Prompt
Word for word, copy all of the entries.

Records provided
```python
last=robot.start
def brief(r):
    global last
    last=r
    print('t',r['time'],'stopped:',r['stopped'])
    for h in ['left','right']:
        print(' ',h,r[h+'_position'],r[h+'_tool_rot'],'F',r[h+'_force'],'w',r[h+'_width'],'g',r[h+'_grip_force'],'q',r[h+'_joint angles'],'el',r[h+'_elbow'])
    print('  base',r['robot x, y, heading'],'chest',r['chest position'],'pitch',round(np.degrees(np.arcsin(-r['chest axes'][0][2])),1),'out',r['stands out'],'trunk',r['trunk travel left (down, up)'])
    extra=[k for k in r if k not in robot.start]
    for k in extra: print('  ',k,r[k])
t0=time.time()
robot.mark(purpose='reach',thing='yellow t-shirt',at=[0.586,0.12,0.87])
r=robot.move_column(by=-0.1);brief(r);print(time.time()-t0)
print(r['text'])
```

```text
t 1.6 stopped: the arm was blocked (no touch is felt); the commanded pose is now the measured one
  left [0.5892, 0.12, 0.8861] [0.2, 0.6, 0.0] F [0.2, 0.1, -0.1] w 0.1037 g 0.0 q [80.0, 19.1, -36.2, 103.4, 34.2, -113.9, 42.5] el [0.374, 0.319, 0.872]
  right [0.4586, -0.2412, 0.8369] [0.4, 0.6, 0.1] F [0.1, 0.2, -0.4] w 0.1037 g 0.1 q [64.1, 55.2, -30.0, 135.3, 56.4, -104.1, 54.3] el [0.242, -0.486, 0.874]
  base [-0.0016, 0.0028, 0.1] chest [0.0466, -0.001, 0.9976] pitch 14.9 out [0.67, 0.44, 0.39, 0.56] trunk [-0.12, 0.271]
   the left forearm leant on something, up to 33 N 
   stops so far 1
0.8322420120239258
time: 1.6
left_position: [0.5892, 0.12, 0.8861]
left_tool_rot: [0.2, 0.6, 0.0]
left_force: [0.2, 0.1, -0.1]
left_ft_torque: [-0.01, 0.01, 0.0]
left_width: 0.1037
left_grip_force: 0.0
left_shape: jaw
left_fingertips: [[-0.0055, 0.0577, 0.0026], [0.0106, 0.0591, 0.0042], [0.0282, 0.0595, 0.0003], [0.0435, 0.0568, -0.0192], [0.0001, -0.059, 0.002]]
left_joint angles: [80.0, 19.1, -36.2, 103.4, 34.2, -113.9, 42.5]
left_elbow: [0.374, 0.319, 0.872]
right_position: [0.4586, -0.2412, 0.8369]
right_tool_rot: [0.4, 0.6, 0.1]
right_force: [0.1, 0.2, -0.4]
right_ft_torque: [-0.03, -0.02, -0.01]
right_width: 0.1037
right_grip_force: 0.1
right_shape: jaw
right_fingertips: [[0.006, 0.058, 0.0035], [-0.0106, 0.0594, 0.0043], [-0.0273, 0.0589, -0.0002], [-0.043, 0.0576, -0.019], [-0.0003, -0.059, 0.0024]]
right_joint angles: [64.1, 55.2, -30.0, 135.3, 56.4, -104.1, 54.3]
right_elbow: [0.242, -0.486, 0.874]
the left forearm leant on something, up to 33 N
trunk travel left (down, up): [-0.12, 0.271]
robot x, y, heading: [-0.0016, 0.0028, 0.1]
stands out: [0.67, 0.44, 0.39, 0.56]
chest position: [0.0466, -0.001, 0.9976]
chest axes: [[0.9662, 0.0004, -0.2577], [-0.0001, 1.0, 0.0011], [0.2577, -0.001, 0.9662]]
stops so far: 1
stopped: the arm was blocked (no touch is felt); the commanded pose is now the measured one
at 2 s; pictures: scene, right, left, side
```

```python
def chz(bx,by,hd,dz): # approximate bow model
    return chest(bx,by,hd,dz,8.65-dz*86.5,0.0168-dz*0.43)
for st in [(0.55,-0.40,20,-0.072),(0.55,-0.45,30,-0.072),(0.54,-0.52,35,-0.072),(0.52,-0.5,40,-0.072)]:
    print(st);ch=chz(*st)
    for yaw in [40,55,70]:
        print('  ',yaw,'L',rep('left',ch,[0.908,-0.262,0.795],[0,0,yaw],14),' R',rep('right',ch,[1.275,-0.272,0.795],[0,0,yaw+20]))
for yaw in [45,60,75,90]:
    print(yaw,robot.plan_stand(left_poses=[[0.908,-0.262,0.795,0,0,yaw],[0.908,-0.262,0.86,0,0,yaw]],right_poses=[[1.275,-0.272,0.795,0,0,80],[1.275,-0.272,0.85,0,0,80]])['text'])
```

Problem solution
```python
last=robot.start
def brief(r):
    global last
    last=r
    print('t',r['time'],'stopped:',r['stopped'])
    for h in ['left','right']:
        print(' ',h,r[h+'_position'],r[h+'_tool_rot'],'F',r[h+'_force'],'w',r[h+'_width'],'g',r[h+'_grip_force'],'q',r[h+'_joint angles'],'el',r[h+'_elbow'])
    print('  base',r['robot x, y, heading'],'chest',r['chest position'],'pitch',round(np.degrees(np.arcsin(-r['chest axes'][0][2])),1),'out',r['stands out'],'trunk',r['trunk travel left (down, up)'])
    extra=[k for k in r if k not in robot.start]
    for k in extra: print('  ',k,r[k])
t0=time.time()
robot.mark(purpose='reach',thing='yellow t-shirt',at=[0.586,0.12,0.87])
r=robot.move_column(by=-0.1);brief(r);print(time.time()-t0)
print(r['text'])
```

```text
t 1.6 stopped: the arm was blocked (no touch is felt); the commanded pose is now the measured one
  left [0.5892, 0.12, 0.8861] [0.2, 0.6, 0.0] F [0.2, 0.1, -0.1] w 0.1037 g 0.0 q [80.0, 19.1, -36.2, 103.4, 34.2, -113.9, 42.5] el [0.374, 0.319, 0.872]
  right [0.4586, -0.2412, 0.8369] [0.4, 0.6, 0.1] F [0.1, 0.2, -0.4] w 0.1037 g 0.1 q [64.1, 55.2, -30.0, 135.3, 56.4, -104.1, 54.3] el [0.242, -0.486, 0.874]
  base [-0.0016, 0.0028, 0.1] chest [0.0466, -0.001, 0.9976] pitch 14.9 out [0.67, 0.44, 0.39, 0.56] trunk [-0.12, 0.271]
   the left forearm leant on something, up to 33 N 
   stops so far 1
0.8322420120239258
time: 1.6
left_position: [0.5892, 0.12, 0.8861]
left_tool_rot: [0.2, 0.6, 0.0]
left_force: [0.2, 0.1, -0.1]
left_ft_torque: [-0.01, 0.01, 0.0]
left_width: 0.1037
left_grip_force: 0.0
left_shape: jaw
left_fingertips: [[-0.0055, 0.0577, 0.0026], [0.0106, 0.0591, 0.0042], [0.0282, 0.0595, 0.0003], [0.0435, 0.0568, -0.0192], [0.0001, -0.059, 0.002]]
left_joint angles: [80.0, 19.1, -36.2, 103.4, 34.2, -113.9, 42.5]
left_elbow: [0.374, 0.319, 0.872]
right_position: [0.4586, -0.2412, 0.8369]
right_tool_rot: [0.4, 0.6, 0.1]
right_force: [0.1, 0.2, -0.4]
right_ft_torque: [-0.03, -0.02, -0.01]
right_width: 0.1037
right_grip_force: 0.1
right_shape: jaw
right_fingertips: [[0.006, 0.058, 0.0035], [-0.0106, 0.0594, 0.0043], [-0.0273, 0.0589, -0.0002], [-0.043, 0.0576, -0.019], [-0.0003, -0.059, 0.0024]]
right_joint angles: [64.1, 55.2, -30.0, 135.3, 56.4, -104.1, 54.3]
right_elbow: [0.242, -0.486, 0.874]
the left forearm leant on something, up to 33 N
trunk travel left (down, up): [-0.12, 0.271]
robot x, y, heading: [-0.0016, 0.0028, 0.1]
stands out: [0.67, 0.44, 0.39, 0.56]
chest position: [0.0466, -0.001, 0.9976]
chest axes: [[0.9662, 0.0004, -0.2577], [-0.0001, 1.0, 0.0011], [0.2577, -0.001, 0.9662]]
stops so far: 1
stopped: the arm was blocked (no touch is felt); the commanded pose is now the measured one
at 2 s; pictures: scene, right, left, side
```

```python
def chz(bx,by,hd,dz): # approximate bow model
    return chest(bx,by,hd,dz,8.65-dz*86.5,0.0168-dz*0.43)
for st in [(0.55,-0.40,20,-0.072),(0.55,-0.45,30,-0.072),(0.54,-0.52,35,-0.072),(0.52,-0.5,40,-0.072)]:
    print(st);ch=chz(*st)
    for yaw in [40,55,70]:
        print('  ',yaw,'L',rep('left',ch,[0.908,-0.262,0.795],[0,0,yaw],14),' R',rep('right',ch,[1.275,-0.272,0.795],[0,0,yaw+20]))
for yaw in [45,60,75,90]:
    print(yaw,robot.plan_stand(left_poses=[[0.908,-0.262,0.795,0,0,yaw],[0.908,-0.262,0.86,0,0,yaw]],right_poses=[[1.275,-0.272,0.795,0,0,80],[1.275,-0.272,0.85,0,0,80]])['text'])
```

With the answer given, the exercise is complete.